8 mars – Journée internationale des DROITS DES FEMMES – Ne rien lâcher !
C’est une journée de lutte, parce que l’égalité entre les femmes et les hommes n’est toujours pas une réalité.
D’après le rapport 2026 du Haut Conseil à l’Égalité (HCE), la France s’inscrit pleinement dans un sexisme à double dimension, à la fois hostile et paternaliste :
– Le sexisme hostile, qui se manifeste par le rejet des femmes et la légitimation des violences et des discriminations à leur encontre.
– Le sexisme paternaliste, qui perçoit les femmes comme des êtres fragiles et inférieurs, nécessitant une protection constante.
Dans ce contexte, les discours masculinistes gagnent du terrain, en particulier chez les jeunes.

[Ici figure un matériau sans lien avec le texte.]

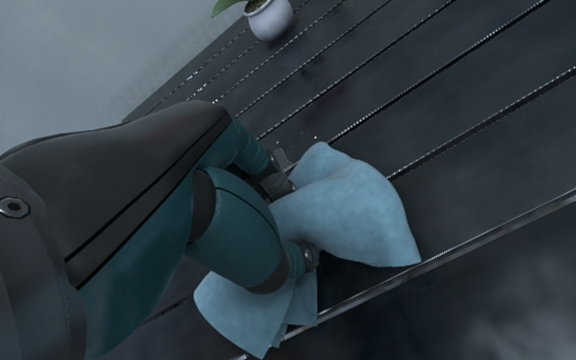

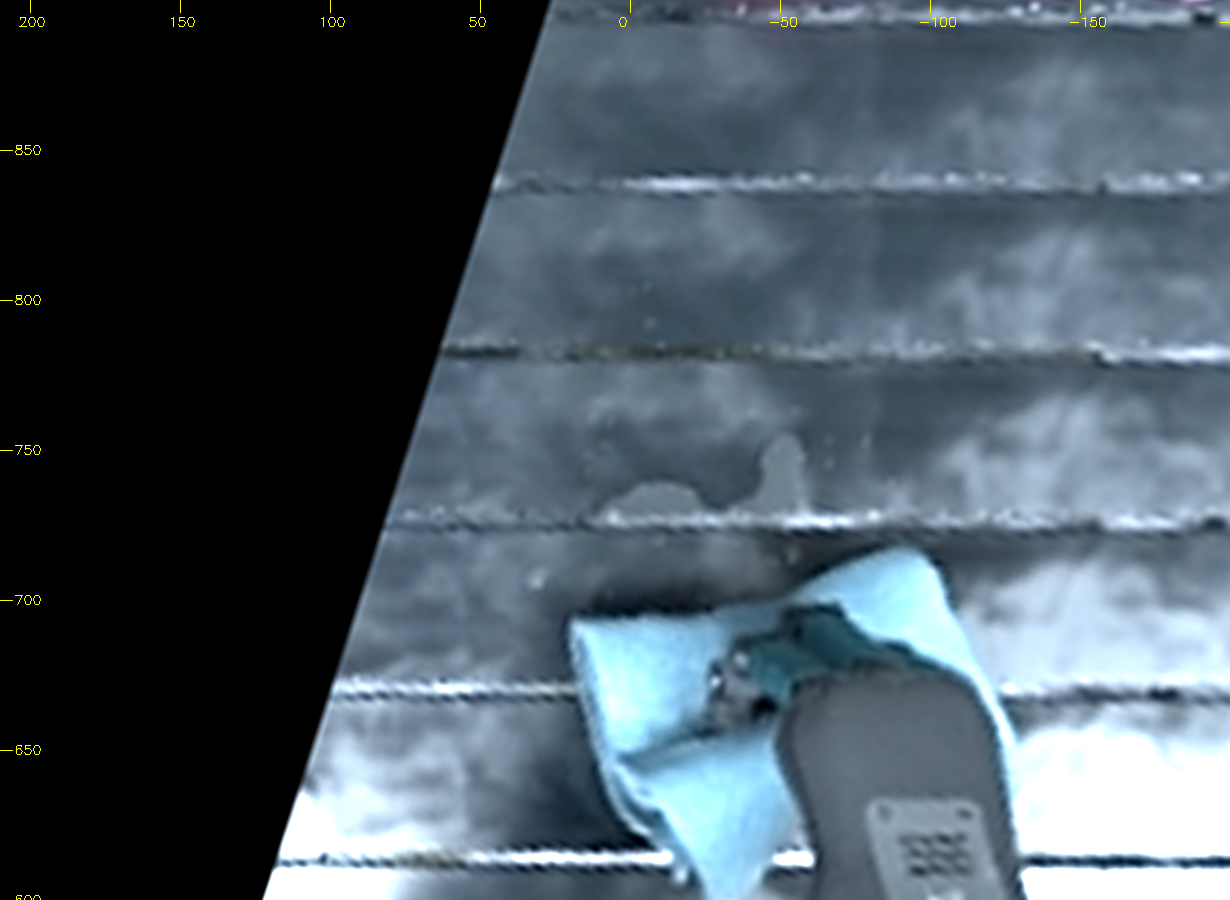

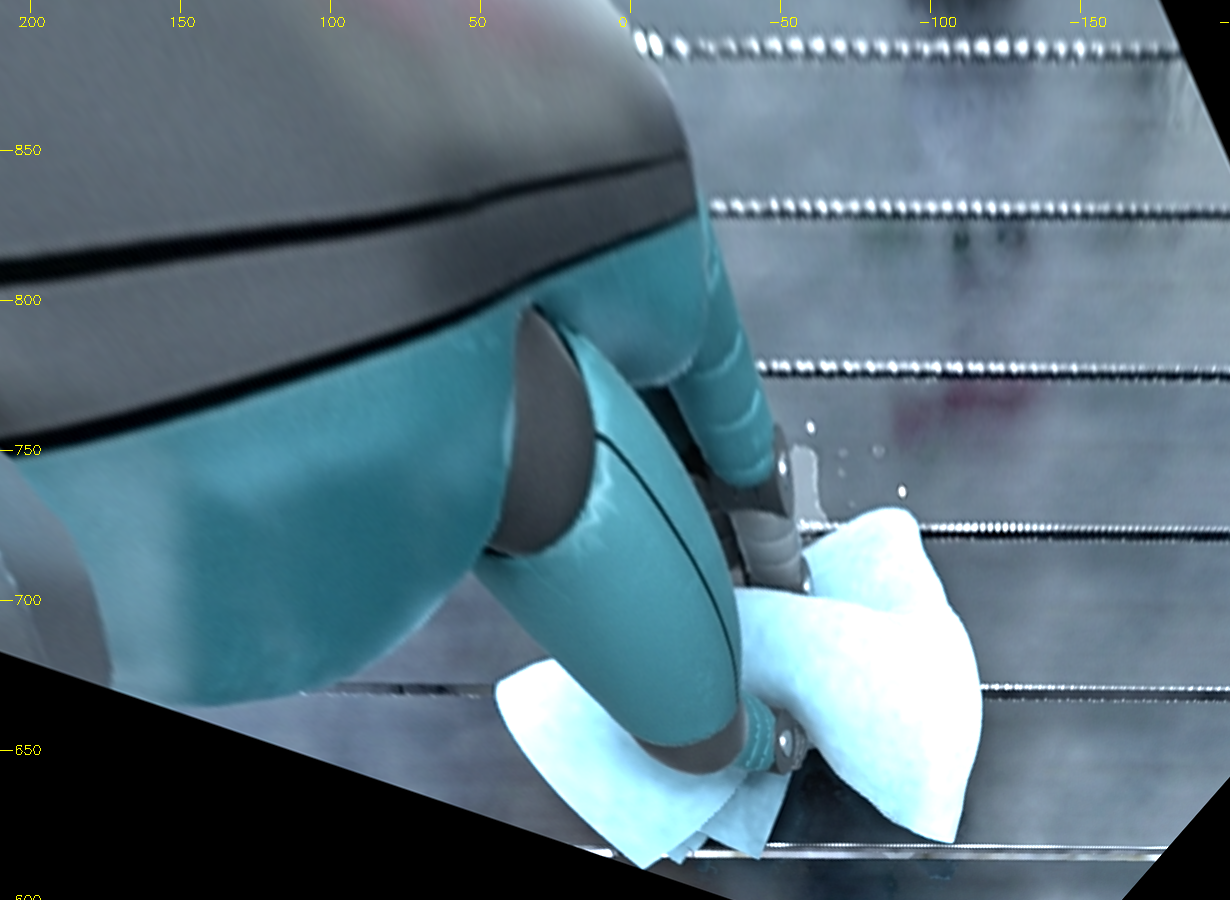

Le masculinisme n’est pas seulement une somme d’opinions individuelles : c’est une idéologie structurée, caractérisée par :
– des logiques d’adhésion collective,
– une forte diffusion sur les réseaux sociaux,
– une capacité à banaliser, voire justifier, les violences sexistes et sexuelles.
Idée masculiniste n°1
👉 « L’égalité est déjà atteinte, le 8 mars ne sert plus à rien. »
Le baromètre du HCE montre que :
– plus l’âge augmente, moins le sexisme est perçu comme un problème social,
– une part significative de la population estime, à tort, que l’égalité est déjà réalisée.
Idée masculiniste n°2
👉 « Le féminisme exagère, la majorité des gens rejettent le sexisme. »
Le baromètre du HCE montre que :
– 17 % de la population adhère au sexisme hostile (23 % des hommes, mais aussi 12 % des femmes),
– le sexisme paternaliste est encore plus largement partagé (27 % des hommes et 18 % des femmes).
Idée masculiniste n°3
👉 « Les hommes sont désormais les principales victimes. »
Le baromètre du HCE montre que :
– 84 % des victimes de cybersexisme sont des femmes,
– les violences sexistes et sexuelles touchent majoritairement les femmes, dans l’espace public, au travail et en ligne.
La CFDT fait de la lutte contre le sexisme un combat syndical majeur, inscrit à l’article 1 de ses statuts, affirmé dans son manifeste féministe et décliné à travers des actions concrètes :
- prévention des violences sexistes et sexuelles,
- formation des militantes et militants,
- accompagnement des victimes,
- revendication d’une égalité réelle entre les femmes et les hommes, au travail comme dans la société.
La CFDT Capgemini s’inscrit pleinement dans ce combat au quotidien, à travers l’action de ses référents harcèlement au sein des CSE et de ses équipes présentes sur le terrain.
Elle a fait le choix fort de ne pas signer, en 2025, le dernier accord sur l’égalité professionnelle — une première après quatre accords successifs —, car la méthode de rattrapage des écarts de rémunération proposée par la direction ne permet ni de corriger réellement les inégalités existantes, ni de cibler les populations féminines les plus pénalisées, et conduit au contraire à recréer de nouveaux écarts.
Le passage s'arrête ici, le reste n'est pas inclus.